No documento encaminhado em junho deste ano pela ACIAP ao prefeito Carlos Henrique Rossato Gomes (Delegado KIQ) e ao vereador Galvão, o presidente Maurício Gehlen cita que “no ano anterior fomos informados pela Secretaria de Desenvolvimento Econômico e Turismo que o projeto estava em avaliação pelo setores envolvidos no processo de liberação para a realização destes eventos, sendo Aprovado seria assinado pelo Prefeito e encaminhado à Câmara Municipal de Vereadores para votação”. No mesmo documento a entidade que a Câmara havia informado na ocasião pela Câmara que o projeto estava em análise na CCJ e se houvesse aprovação na referida Comissão seria encaminhado para votação em plenário.

No documento encaminhado ao Executivo e Legislativo, a ACIAP ressalta que “a preocupação é que este tipo de evento causa um grande desiquilíbrio econômico para o nosso município, permitindo a evasão de dinheiro através de eventos promovidos por empresas de outros municípios, que não cumprem regularmente a legislação em vigor, de tal forma que é cumprida pelos empresários locais que aqui geram emprego, renda e receita ao município. A exemplo de vários outros municípios no qual foi viabilizada a realização de eventos similares através da lei municipal, contamos que no nosso município possamos também ter um ambiente protegido”.

Além de evasão de recursos, algumas feiras promovem uma concorrência desleal e criminosa, pois sonegam impostos (em Paranavaí foi apreendida mercadorias por falta de notas fiscais e com suspeita de falsificação) e crime contra a economia popular, vez que é visível a baixa qualidade dos produtos, algumas ostentando etiquetas de marcas famosas, numa falsificação grosseira, mas que ilude pessoas de boa fé.

NOTIFICAÇÃO – Sobre o Feirão do Brás que começou nesta sexta-feira (08) em Paranavaí, a ACIAP informa que notificou todos os órgãos fiscalizadores oficiais do município, estado e federação para que “as ações mitigadoras sejam efetuadas”. A preocupação desta vez, com a evasão de recursos é ainda maior. Isto porque ela está acontecendo neste momento, que é período de pagamento integral ou parcial do 13º salário e ainda está em curso o processo de saque do FGTS. “A evasão vai ser ainda maior. Se em março o dano já era grande, imagine agora?” diz o gerente da Associação, Carlos Henrique (Kaká) Scarabelli. “Se estes recursos ficassem aqui ajudaria o município neste momento em que o país atravessa uma de suas piores recessões econômicas”, acrescenta.

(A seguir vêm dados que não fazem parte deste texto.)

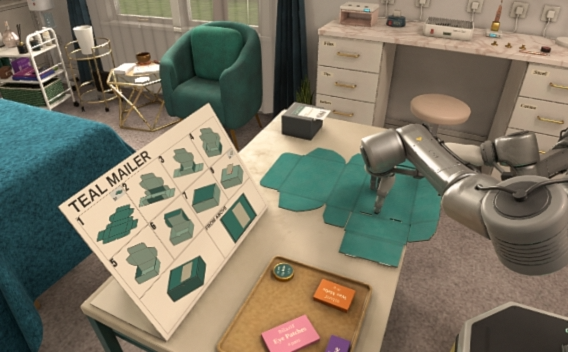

Ele informou que há dois anos a entidade “vem cobrando insistentemente a Câmara Municipal e a Prefeitura do Município, uma lei que regulamentasse a realização de feiras itinerantes como forma protetiva de inibir a comercialização de produtos de procedência duvidosa e que não cumprem as diversas exigências burocráticas que os nossos associados realizam em seus estabelecimentos”

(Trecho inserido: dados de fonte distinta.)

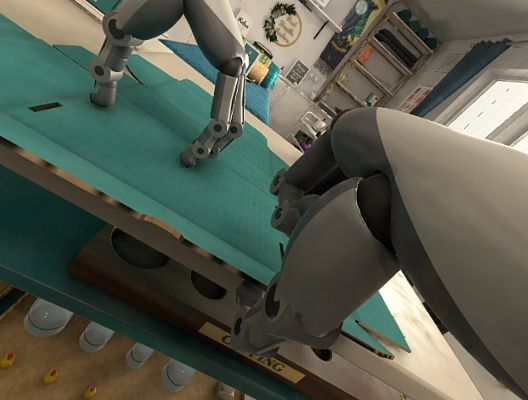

Acrescentou que o projeto que há dois anos está em tramitação na burocracia oficial do município “sugerido pela nossa entidade, teve efeitos positivos em outros municípios coibindo essa prática injusta e desleal de comercialização”.

Segundo Kaká a minuta do projeto de lei elaborada pela ACIAP foi encapada, no início de 2018, pelo vereador Lucas Barone, que aperfeiçoou o projeto e chegou a protocolar ele na Câmara. Informado pela assessoria jurídica da Casa que a iniciativas do projeto era de competência exclusiva do Executivo, ele fez uma indicação neste sentido. De lá para cá, muitas tratativas, mas o projeto não avançou concretamente.